October 30, 2015
The Senate committee that deals with animal welfare is riding roughshod over dissenting view
You don’t have to work in a paddock to have a valid opinion on animal welfare, writes UOW's Elizabeth Ellis.
A Senate committee last week effectively killed off a proposal to create an independent animal welfare authority for Australia.
Without the committee’s support, the Voice for Animals Bill introduced by the Greens has no hope of being enacted. But the Senate inquiry that preceded the report gave a valuable insight into how animal welfare issues are viewed within our political and wider culture.
The inquiry was conducted by the Rural and Regional Affairs and Transport Legislation Committee. Senators who have had direct involvement in livestock industries and/or represent states that are closely aligned with rural agricultural interests played a dominant part in the process.

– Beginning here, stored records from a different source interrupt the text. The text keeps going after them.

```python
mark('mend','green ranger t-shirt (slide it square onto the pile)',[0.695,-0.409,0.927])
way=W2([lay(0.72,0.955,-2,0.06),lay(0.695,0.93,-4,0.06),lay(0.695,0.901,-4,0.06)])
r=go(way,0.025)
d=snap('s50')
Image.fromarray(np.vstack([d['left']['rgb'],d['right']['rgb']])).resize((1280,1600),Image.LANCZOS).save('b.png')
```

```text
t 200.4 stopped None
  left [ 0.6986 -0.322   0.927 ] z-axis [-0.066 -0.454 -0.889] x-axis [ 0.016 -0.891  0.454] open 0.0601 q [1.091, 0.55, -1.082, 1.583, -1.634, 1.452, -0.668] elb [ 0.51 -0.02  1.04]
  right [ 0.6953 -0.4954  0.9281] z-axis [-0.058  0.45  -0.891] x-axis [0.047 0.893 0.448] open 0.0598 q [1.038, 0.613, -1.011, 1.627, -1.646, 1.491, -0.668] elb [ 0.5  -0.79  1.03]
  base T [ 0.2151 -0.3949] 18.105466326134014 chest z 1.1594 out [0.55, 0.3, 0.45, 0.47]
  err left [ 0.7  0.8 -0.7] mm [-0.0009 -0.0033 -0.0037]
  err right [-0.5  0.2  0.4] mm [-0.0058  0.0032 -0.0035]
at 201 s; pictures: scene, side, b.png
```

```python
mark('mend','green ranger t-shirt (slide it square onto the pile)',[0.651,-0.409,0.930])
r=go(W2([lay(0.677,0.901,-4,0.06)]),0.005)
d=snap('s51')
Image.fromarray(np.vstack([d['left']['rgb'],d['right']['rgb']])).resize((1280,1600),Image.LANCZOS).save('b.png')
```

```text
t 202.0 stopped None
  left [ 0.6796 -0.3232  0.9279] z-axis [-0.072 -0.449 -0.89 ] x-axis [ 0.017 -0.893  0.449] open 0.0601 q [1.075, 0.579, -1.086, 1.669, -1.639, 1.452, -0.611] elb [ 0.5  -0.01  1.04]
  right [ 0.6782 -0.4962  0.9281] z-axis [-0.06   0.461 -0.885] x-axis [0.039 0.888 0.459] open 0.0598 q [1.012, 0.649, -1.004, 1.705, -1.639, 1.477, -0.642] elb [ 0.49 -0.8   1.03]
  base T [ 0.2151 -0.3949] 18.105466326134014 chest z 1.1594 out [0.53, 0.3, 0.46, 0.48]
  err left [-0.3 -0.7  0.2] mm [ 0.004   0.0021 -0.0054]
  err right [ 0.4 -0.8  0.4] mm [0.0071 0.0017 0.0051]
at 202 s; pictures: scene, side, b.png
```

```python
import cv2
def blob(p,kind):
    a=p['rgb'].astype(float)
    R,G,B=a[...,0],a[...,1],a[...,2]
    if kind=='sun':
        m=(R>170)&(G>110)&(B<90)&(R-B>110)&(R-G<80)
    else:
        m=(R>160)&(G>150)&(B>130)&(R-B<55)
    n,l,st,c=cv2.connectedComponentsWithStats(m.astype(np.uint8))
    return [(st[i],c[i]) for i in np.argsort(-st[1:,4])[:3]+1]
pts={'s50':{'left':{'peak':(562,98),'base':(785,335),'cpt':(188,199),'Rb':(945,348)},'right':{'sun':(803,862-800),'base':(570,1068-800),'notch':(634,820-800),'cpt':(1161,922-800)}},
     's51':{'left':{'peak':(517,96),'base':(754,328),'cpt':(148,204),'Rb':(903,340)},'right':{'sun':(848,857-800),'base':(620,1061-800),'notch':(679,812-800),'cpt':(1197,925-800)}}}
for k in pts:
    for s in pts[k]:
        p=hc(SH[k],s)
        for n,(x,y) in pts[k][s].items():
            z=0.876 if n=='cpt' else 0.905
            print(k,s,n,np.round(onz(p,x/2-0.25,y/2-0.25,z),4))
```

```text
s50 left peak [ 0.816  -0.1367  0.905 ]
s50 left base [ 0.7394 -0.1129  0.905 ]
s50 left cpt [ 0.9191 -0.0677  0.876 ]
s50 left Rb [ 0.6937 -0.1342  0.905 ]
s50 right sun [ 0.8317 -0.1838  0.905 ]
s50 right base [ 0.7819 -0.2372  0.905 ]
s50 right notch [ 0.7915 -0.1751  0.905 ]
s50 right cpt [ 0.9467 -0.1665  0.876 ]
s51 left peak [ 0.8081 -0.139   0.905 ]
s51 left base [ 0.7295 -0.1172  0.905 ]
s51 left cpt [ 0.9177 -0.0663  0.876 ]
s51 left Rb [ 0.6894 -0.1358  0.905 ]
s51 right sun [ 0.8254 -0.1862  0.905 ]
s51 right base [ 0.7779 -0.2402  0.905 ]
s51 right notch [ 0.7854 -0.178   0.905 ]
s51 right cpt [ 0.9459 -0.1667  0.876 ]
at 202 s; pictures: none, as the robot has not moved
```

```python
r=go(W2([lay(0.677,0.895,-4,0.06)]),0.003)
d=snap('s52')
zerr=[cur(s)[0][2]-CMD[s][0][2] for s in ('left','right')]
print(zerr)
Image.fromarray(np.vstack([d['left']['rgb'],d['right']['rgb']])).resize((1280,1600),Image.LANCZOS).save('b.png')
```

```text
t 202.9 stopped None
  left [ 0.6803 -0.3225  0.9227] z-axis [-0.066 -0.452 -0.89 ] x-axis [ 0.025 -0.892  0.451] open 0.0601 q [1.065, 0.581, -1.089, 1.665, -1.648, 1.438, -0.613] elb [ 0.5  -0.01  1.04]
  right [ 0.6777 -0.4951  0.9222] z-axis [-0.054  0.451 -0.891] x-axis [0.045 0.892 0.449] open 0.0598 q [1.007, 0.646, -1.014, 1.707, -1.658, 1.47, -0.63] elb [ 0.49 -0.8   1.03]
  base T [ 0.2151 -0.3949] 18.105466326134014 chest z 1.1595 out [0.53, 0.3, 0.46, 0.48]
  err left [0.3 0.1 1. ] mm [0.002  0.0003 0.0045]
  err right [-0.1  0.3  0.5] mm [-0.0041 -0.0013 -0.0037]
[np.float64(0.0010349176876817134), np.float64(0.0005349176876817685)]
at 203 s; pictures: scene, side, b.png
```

This situation forms a microcosm of a wider problem with existing animal welfare regulation: that primary industries and agriculture departments administer and, in some cases, enforce animal welfare laws. They also advise governments on animal welfare, with significant input from industry.
While most animal welfare regulation is state-based, the Commonwealth adopts the same model, with the Department of Agriculture and Water Resources bearing responsibility for most national animal welfare matters, including live exports. Yet the department’s predominant role is to support and promote agricultural and other industries – the very conflict of interest that the Greens' bill was seeking to avoid.
Cut off the ear or shoot the sheep?
Agricultural and industry interests were prominent at last month’s Senate hearing on the bill. But many questions to witnesses representing animal protection bodies lacked obvious relevance and the tone was sometimes hectoring.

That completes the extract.